- Active: 1917–1918
- Country: German Empire
- Branch: Luftstreitkräfte
- Type: Fighter squadron
- Engagements: World War I

= Jagdstaffel 38 =

German Military unit during WW I

Royal Prussian Jagdstaffel 38, commonly abbreviated to Jasta 38, was a "hunting group" (i.e., fighter squadron) of the Luftstreitkräfte, the air arm of the Imperial German Army during World War I. The unit would score 17 aerial victories during the war. The squadron's victories came at the expense of four losses, including one killed in action, one injured in a flying accident, and one wounded in action.

==History==
Jasta 38 was founded at Hudova, Macedonia on 30 June 1917. It drew its original personnel from Kampfgeschwader (tactical bomber wing) 1, Flieger-Abteilung (Flier Detachment) 30, and Jasta Vardar. The new squadron scored its first aerial victory on 29 October 1917.

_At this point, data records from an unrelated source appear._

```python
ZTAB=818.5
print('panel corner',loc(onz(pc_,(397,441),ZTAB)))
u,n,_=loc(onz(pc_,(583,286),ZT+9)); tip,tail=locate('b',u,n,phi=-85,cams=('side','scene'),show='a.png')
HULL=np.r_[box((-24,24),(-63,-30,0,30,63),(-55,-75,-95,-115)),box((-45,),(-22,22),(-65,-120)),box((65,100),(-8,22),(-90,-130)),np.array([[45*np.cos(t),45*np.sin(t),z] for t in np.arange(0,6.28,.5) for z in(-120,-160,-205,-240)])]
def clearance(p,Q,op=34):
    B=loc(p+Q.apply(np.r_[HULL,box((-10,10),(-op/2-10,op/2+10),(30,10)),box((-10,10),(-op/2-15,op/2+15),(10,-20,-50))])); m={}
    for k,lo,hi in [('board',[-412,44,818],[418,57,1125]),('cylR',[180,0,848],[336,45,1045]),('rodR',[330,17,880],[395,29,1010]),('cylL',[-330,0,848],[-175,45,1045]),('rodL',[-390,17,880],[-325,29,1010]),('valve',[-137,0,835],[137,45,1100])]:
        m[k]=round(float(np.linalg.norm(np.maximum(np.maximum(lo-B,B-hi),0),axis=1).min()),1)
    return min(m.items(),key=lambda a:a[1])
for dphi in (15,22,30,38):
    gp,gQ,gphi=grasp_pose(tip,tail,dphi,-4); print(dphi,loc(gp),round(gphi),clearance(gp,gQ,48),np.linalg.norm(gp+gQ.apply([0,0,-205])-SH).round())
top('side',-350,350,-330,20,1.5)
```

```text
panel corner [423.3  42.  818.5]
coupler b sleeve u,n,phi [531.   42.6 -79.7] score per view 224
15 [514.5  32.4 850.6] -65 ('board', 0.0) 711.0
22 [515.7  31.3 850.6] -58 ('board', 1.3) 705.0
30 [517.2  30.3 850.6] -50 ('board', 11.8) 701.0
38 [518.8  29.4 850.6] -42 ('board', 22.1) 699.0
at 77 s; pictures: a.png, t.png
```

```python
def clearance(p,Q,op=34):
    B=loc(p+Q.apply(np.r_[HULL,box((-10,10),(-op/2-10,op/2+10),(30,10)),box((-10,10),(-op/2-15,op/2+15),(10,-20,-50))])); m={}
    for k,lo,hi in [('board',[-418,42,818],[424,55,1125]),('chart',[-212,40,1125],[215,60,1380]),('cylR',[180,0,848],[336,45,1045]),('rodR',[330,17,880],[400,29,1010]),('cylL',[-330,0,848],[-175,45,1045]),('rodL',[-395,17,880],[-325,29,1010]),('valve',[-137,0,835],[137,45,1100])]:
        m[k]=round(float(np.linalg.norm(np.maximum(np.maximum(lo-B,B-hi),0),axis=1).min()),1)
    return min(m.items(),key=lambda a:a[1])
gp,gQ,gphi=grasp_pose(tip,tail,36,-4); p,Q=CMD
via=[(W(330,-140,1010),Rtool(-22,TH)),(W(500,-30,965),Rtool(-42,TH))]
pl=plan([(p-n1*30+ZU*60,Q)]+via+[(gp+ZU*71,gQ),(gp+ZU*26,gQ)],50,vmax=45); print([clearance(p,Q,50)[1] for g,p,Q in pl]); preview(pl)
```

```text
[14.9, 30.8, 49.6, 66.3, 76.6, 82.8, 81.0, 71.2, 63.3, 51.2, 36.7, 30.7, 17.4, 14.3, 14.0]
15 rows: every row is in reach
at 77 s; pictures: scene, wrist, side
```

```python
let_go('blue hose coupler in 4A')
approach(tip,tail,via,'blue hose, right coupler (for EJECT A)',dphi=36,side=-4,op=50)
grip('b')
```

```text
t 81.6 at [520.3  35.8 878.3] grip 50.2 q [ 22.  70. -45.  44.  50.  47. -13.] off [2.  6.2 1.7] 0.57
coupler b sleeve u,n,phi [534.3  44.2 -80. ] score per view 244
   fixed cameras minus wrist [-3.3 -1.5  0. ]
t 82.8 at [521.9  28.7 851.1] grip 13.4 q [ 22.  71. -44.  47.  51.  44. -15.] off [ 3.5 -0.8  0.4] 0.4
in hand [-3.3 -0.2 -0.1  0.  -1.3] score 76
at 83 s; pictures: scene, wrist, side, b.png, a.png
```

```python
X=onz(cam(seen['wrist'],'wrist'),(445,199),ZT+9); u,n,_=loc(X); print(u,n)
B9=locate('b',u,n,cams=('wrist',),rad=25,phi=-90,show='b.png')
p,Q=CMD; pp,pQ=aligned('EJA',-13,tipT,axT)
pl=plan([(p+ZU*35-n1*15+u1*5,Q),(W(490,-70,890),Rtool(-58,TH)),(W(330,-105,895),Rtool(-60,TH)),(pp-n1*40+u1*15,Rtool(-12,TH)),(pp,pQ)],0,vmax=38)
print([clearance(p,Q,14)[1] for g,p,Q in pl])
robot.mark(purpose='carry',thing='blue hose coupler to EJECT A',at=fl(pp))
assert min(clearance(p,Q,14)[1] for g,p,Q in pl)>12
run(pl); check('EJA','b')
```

==Commanding officers (Staffelführer)==
- Rudolf Bohm: 1 July 1917
- Kurt Grasshoff: 6 November 1917
- Fritz Thiede: ca 12 June 1918

==Duty stations==
- Hudova, Macedonia

==Notable personnel==
Although the unit produced no flying aces on its own, commanders Kurt Grasshoff and Fritz Thiede were decorated aces.